Но спустя четверть часа он снова возвратился к этой теме, и на этот раз уже не со смехом, а с сокрушением.
- Да, это чрезвычайно важно, - сказал он, - и знаете ли, какая великая, непростительная ошибка будет все это…
- Что? - спросил я, не совсем поняв Ежикова.
- Все это… - рассеянно ответил он. - Я не знаю, но сколько муки и горя натворит все это… Заслонить деревню от струи, которая в сущности-то и неудержима, оградить деревню от простых, добросовестных работников, о, это великая ошибка!.. И, знаете ли, куда бросится эта стремительная "живая" струя, если загородить ей доступ в деревню, если не дать ей возможности сослужить немудрую службу в деревне, - службу в качестве пионеров цивилизации, настоящей, неподдельной цивилизации, и во всяком случае не той, про которую говорил Потугин… О, я не знаю, но я мучительно чувствую эту новую дорогу… Мрак и кровь, гибель и мука нестерпимая… Ужасно, ужасно!.. И что всего хуже - ведь и некуда больше… По совести, некуда!.. Знаете, сказка есть такая, самая простая, мужицкая сказка… И вот в сказке-то этой едет по дороге богатырь… Едет он, видите ли, и достигает перекрестка. На перекрестке столб и надпись: "Поедешь направо тебе смерть, поедешь налево - коню смерть…" А в коне-то, между прочим, и вся суть!.. Так, знаете ли, вот наподобие богатыря этого мне и поколение наше представляется…
Он оперся пылающим лбом на руку и с печалью задумался.
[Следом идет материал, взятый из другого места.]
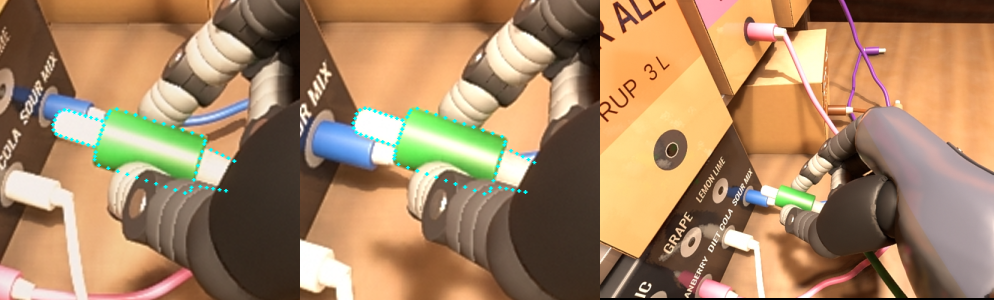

- И вот еще вы заметьте, - вдруг прервал он молчание и снова с какою-то злобой рассмеялся, - курьез заметьте: целое поколение насильно поделать романтиками, насильно поставить идеалом этому поколению апофеоз "марсельезы" (есть такая картинка романтика Дорэ), вытравлять урядником скромный и серенький идеал "капли, долбящей камень", - чем не курьез и чем не смех?.. О, я не знаю, как все это… - Он внезапно остановился, помолчал и уже в совершенно ином, бодром тоне добавил: - Но будем надеяться и не покладать рук!
- Будем долбить камень? - сказал я.
- Будем долбить камень, пока нам позволят, - твердо ответил Серафим Николаич.
- А не позволят?
- Тогда… тогда разобьем головы наши об этот камень.
- Ради того, что с Архипом спорить об "лунках" стало невозможным?
- Ради того внутри и ради "конечных" идеалов снаружи.
- На что же двойственность-то, этого я не пойму?
- О, нет двойственности! Совсем нет… Но, видите ли, это я вам говорю так ясно и так… ну, правдиво. Большинство этого вам не скажет… О, ни за что не скажет!.. Большинство поставит вам такую веху, до которой пожалуй что и в тысячу лет не доберешься. Оно дорого ценит свои головы, и это понятно, - но в душе, но сердцем своим, "нутром", как выразился бы Архип, именно о "лунках" оно только и хлопочет… И ничем вы меня не разуверите в противном… О, ничем не разуверите!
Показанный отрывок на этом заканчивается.